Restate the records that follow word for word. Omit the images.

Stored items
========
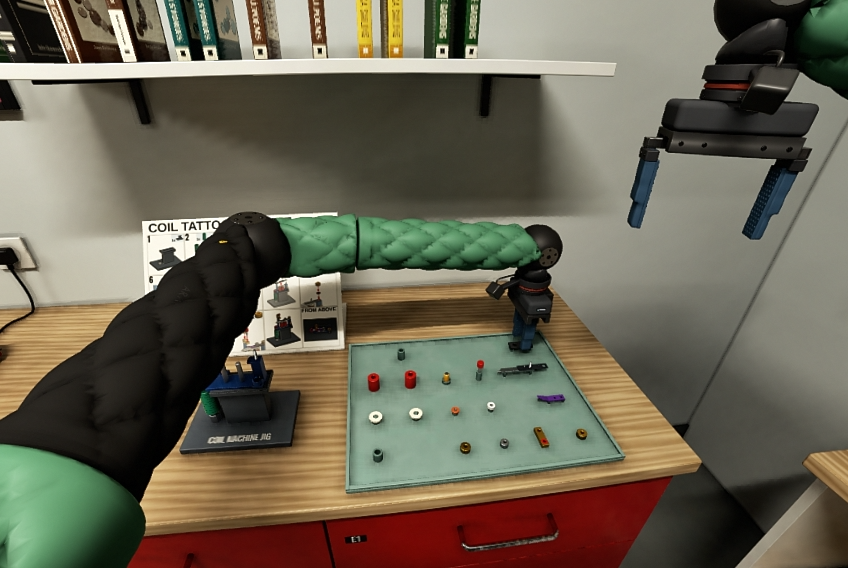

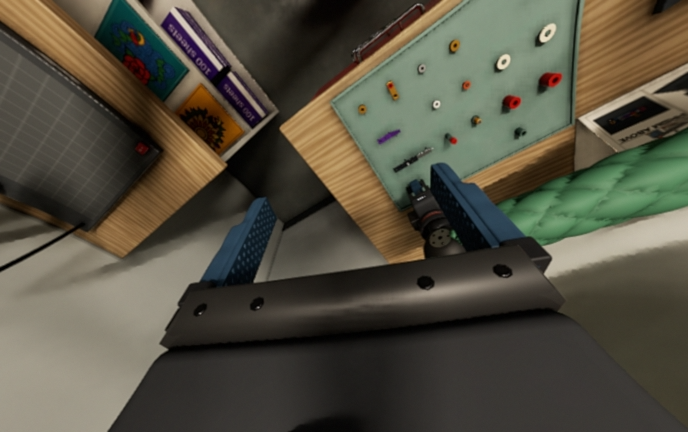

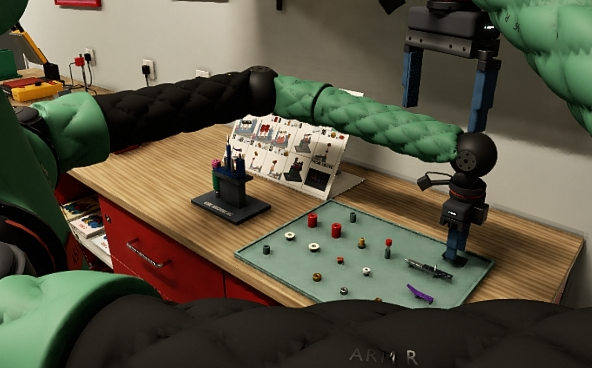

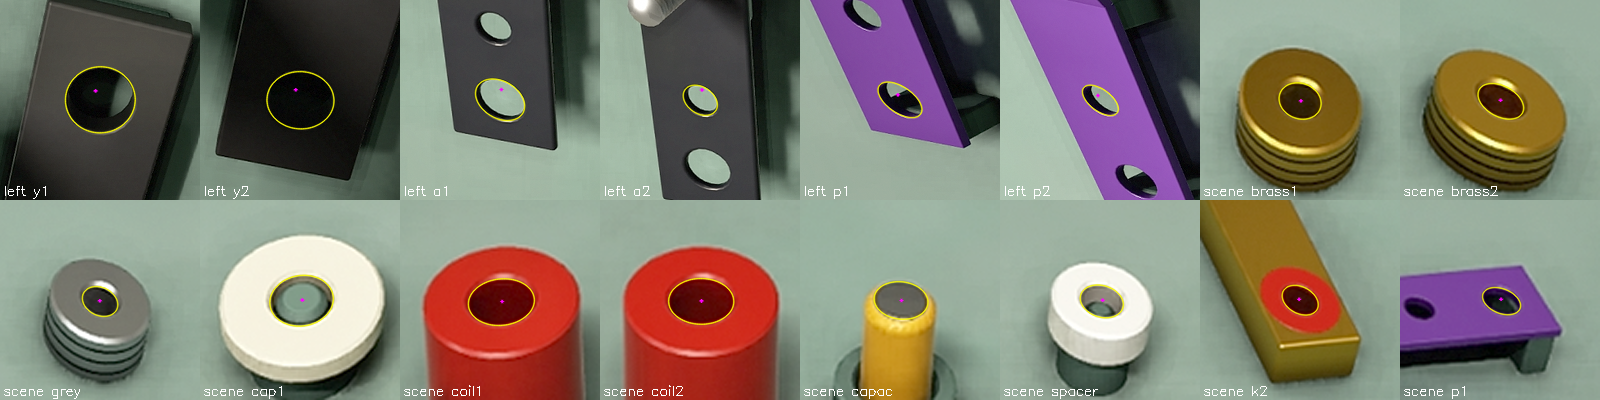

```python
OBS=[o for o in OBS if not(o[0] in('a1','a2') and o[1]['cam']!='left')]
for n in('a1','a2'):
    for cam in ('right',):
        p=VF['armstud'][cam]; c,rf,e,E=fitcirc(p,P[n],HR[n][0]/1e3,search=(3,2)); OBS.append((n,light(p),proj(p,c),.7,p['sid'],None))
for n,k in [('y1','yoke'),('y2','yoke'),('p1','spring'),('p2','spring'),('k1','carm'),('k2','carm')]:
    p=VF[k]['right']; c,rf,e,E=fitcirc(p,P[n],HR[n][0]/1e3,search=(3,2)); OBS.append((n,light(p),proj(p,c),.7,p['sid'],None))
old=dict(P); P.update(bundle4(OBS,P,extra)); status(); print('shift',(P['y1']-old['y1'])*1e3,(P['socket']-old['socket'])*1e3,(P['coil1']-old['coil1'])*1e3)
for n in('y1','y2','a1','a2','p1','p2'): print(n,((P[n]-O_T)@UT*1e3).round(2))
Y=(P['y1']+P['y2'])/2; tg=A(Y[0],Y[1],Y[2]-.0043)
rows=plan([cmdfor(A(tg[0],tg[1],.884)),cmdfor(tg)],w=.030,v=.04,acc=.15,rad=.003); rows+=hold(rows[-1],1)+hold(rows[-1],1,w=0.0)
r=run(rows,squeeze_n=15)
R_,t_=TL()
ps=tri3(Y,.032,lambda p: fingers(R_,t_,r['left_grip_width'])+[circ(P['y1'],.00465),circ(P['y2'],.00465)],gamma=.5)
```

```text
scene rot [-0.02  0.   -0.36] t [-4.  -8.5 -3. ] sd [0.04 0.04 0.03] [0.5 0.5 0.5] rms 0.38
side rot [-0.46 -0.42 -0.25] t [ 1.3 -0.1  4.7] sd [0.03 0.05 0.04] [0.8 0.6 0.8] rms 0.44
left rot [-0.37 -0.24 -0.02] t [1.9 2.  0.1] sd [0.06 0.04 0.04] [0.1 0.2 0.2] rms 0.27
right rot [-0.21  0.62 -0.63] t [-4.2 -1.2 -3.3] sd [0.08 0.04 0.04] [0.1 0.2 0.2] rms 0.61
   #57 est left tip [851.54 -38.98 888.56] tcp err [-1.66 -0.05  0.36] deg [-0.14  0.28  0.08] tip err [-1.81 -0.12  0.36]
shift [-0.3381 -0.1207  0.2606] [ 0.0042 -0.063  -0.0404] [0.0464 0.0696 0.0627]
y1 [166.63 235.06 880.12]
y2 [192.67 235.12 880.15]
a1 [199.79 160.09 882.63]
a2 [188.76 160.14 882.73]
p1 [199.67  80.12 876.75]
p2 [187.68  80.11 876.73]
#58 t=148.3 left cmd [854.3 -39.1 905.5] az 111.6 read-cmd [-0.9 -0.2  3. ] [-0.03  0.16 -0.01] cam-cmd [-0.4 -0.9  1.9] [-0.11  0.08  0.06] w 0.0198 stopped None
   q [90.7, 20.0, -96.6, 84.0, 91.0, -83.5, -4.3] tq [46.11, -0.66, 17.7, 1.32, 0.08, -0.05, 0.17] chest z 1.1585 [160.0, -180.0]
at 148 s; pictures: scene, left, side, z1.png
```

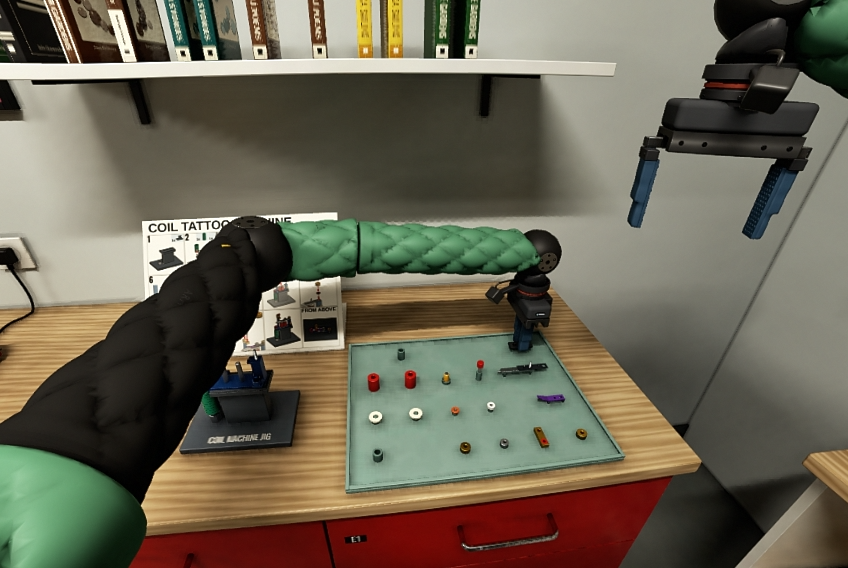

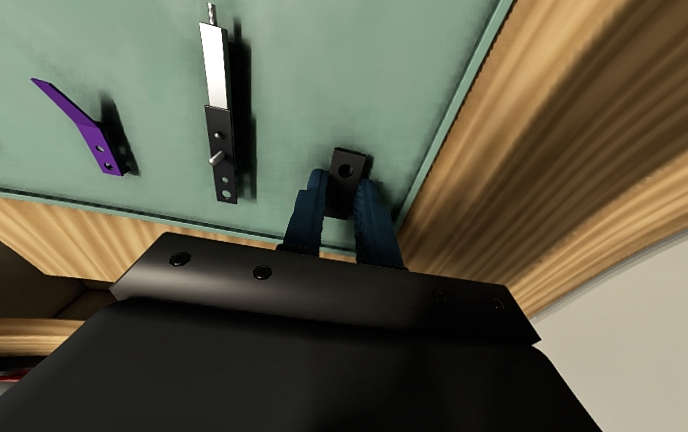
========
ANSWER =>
```python
OBS=[o for o in OBS if not(o[0] in('a1','a2') and o[1]['cam']!='left')]
for n in('a1','a2'):
    for cam in ('right',):
        p=VF['armstud'][cam]; c,rf,e,E=fitcirc(p,P[n],HR[n][0]/1e3,search=(3,2)); OBS.append((n,light(p),proj(p,c),.7,p['sid'],None))
for n,k in [('y1','yoke'),('y2','yoke'),('p1','spring'),('p2','spring'),('k1','carm'),('k2','carm')]:
    p=VF[k]['right']; c,rf,e,E=fitcirc(p,P[n],HR[n][0]/1e3,search=(3,2)); OBS.append((n,light(p),proj(p,c),.7,p['sid'],None))
old=dict(P); P.update(bundle4(OBS,P,extra)); status(); print('shift',(P['y1']-old['y1'])*1e3,(P['socket']-old['socket'])*1e3,(P['coil1']-old['coil1'])*1e3)
for n in('y1','y2','a1','a2','p1','p2'): print(n,((P[n]-O_T)@UT*1e3).round(2))
Y=(P['y1']+P['y2'])/2; tg=A(Y[0],Y[1],Y[2]-.0043)
rows=plan([cmdfor(A(tg[0],tg[1],.884)),cmdfor(tg)],w=.030,v=.04,acc=.15,rad=.003); rows+=hold(rows[-1],1)+hold(rows[-1],1,w=0.0)
r=run(rows,squeeze_n=15)
R_,t_=TL()
ps=tri3(Y,.032,lambda p: fingers(R_,t_,r['left_grip_width'])+[circ(P['y1'],.00465),circ(P['y2'],.00465)],gamma=.5)
```

```text
scene rot [-0.02  0.   -0.36] t [-4.  -8.5 -3. ] sd [0.04 0.04 0.03] [0.5 0.5 0.5] rms 0.38
side rot [-0.46 -0.42 -0.25] t [ 1.3 -0.1  4.7] sd [0.03 0.05 0.04] [0.8 0.6 0.8] rms 0.44
left rot [-0.37 -0.24 -0.02] t [1.9 2.  0.1] sd [0.06 0.04 0.04] [0.1 0.2 0.2] rms 0.27
right rot [-0.21  0.62 -0.63] t [-4.2 -1.2 -3.3] sd [0.08 0.04 0.04] [0.1 0.2 0.2] rms 0.61
   #57 est left tip [851.54 -38.98 888.56] tcp err [-1.66 -0.05  0.36] deg [-0.14  0.28  0.08] tip err [-1.81 -0.12  0.36]
shift [-0.3381 -0.1207  0.2606] [ 0.0042 -0.063  -0.0404] [0.0464 0.0696 0.0627]
y1 [166.63 235.06 880.12]
y2 [192.67 235.12 880.15]
a1 [199.79 160.09 882.63]
a2 [188.76 160.14 882.73]
p1 [199.67  80.12 876.75]
p2 [187.68  80.11 876.73]
#58 t=148.3 left cmd [854.3 -39.1 905.5] az 111.6 read-cmd [-0.9 -0.2  3. ] [-0.03  0.16 -0.01] cam-cmd [-0.4 -0.9  1.9] [-0.11  0.08  0.06] w 0.0198 stopped None
   q [90.7, 20.0, -96.6, 84.0, 91.0, -83.5, -4.3] tq [46.11, -0.66, 17.7, 1.32, 0.08, -0.05, 0.17] chest z 1.1585 [160.0, -180.0]
at 148 s; pictures: scene, left, side, z1.png
```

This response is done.